Donald Sutherland e Philip Seymour Hoffman
Il regista Francis Lawrence evidenzia in modo efficace ed incisivo tutte le storture del sistema e delinea un forte contrasto, anche da un punto di vista puramente visivo (grazie alla valida fotografia di Jo Willems), tra il grigiore e gli stenti dei 12 distretti e il pacchiano luccichio di Capitol City, tutta abbondanza e crapulona agiatezza, tanto che ai party si servono beveroni atti a svuotare lo stomaco, così da poter continuare tranquillamente ad abbuffarsi (versione moderna del dito in bocca in uso presso i banchetti degli antichi Romani).

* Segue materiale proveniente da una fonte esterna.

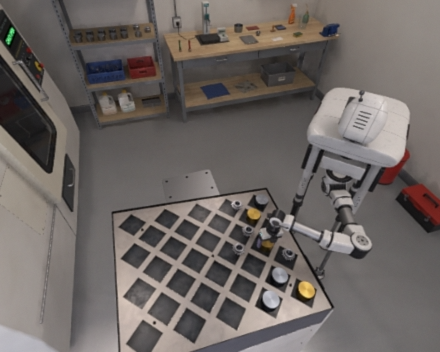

Senza la valida sottolineatura di tali tematiche, con il risvolto politico a farsi man mano più insinuante, sempre nell’ottica del target di riferimento, il film finirebbe con l’offrire, oltre alla melensa visualizzazione di un altalenante ménage à trois fra Katniss, Gale e Peeta, la riproposizione di un meccanismo già ben conosciuto: la sfilata preparatoria ai giochi, la televisione “grande fratello” con il “bravo presentatore” Stanley Tucci, gli allenamenti ed infine la lotta nell’arena, per quanto meno schematica e preponderante rispetto al primo capitolo, capace d’esprimere un certo grado di tensione, anche se dal sentore vagamente precostituito.

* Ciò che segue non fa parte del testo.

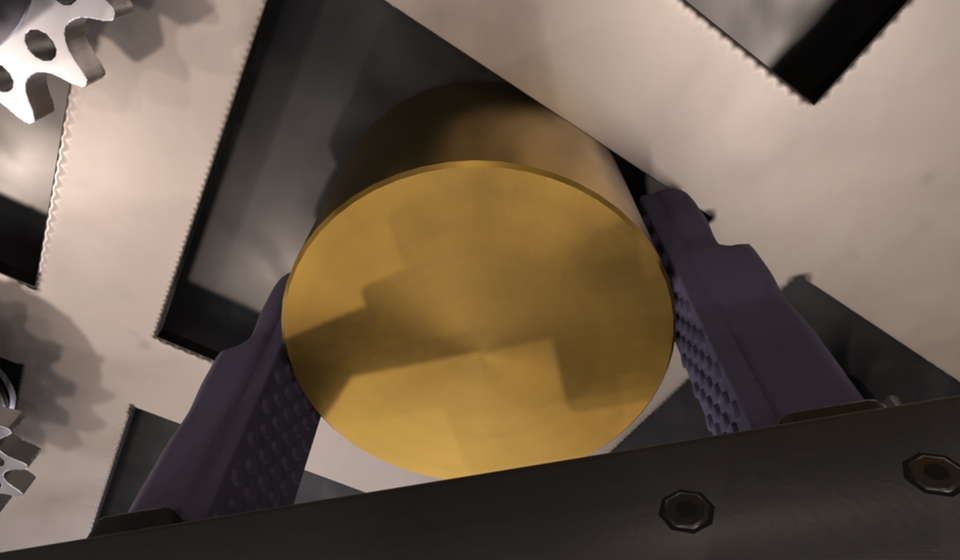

Non resta allora che attendere il gran finale, Hunger Games- Il canto della vittoria (suddiviso in due parti, in uscita nel 2014 e nel 2015), il suo svolgimento ed una sua valida conclusione, consona, auguriamo, ad una pellicola dai toni più solidi e concreti rispetto ad altre opere rivolte al pubblico adolescenziale.